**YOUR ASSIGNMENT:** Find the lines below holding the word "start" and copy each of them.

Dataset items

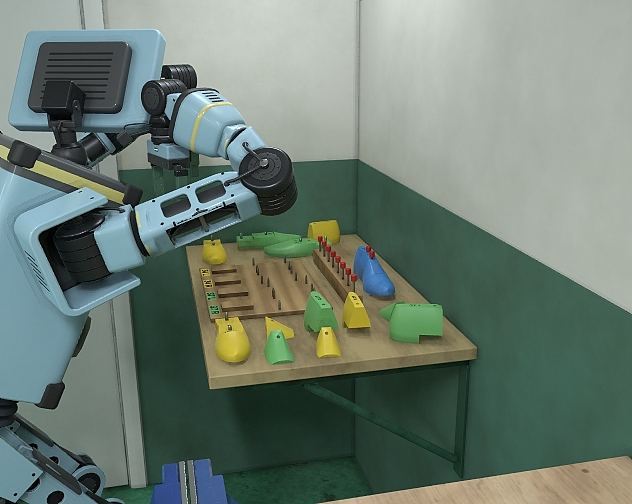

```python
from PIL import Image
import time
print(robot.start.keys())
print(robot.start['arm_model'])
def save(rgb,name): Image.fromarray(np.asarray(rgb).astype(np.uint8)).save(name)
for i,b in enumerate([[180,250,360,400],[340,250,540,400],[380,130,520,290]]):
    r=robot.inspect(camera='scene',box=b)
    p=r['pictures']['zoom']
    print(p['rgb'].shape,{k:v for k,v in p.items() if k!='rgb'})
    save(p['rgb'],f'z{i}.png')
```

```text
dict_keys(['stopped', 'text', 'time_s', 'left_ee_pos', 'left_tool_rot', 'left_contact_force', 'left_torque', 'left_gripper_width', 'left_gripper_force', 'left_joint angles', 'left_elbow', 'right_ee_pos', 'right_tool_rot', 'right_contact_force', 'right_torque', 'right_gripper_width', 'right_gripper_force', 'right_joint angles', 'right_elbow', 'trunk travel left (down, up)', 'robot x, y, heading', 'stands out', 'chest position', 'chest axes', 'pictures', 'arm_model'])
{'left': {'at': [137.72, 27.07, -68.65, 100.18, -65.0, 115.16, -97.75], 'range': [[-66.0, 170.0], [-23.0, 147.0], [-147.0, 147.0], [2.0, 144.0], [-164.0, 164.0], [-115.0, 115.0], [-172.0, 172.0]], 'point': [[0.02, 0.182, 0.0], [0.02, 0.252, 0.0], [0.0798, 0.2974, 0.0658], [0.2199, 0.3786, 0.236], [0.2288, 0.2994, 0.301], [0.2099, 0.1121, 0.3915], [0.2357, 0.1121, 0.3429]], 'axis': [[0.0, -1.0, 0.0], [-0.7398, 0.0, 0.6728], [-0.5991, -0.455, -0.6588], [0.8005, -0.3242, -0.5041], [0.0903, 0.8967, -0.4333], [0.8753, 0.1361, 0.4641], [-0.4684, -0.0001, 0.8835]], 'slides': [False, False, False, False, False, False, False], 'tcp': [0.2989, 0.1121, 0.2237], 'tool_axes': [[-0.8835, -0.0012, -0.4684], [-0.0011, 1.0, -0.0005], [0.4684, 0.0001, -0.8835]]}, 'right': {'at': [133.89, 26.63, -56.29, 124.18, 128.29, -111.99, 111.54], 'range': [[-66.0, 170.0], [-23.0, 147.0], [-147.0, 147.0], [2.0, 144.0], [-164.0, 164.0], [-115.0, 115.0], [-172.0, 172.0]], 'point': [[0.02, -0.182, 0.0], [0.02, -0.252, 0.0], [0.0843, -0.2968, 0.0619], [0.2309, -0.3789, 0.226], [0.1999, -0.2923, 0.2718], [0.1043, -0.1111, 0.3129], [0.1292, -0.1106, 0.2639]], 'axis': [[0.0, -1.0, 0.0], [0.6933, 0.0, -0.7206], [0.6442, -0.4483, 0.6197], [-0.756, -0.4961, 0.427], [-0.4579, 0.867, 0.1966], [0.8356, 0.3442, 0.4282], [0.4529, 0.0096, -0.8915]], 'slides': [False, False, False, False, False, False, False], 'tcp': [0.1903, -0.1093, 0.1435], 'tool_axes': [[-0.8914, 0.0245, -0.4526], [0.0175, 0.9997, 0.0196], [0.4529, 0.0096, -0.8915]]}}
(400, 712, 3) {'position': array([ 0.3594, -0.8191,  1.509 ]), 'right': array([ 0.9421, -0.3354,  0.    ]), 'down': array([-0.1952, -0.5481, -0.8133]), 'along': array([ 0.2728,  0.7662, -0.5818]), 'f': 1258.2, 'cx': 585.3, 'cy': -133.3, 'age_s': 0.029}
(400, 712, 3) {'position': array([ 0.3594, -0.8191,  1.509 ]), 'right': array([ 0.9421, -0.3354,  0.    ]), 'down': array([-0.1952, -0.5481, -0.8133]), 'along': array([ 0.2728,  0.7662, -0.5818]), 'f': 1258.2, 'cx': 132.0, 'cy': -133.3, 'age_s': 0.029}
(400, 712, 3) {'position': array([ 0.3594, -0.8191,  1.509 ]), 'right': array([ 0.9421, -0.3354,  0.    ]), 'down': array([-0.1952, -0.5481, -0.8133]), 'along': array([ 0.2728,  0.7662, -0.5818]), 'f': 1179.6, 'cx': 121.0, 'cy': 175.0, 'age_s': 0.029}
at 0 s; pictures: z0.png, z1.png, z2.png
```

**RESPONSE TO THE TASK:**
print(robot.start.keys())
print(robot.start['arm_model'])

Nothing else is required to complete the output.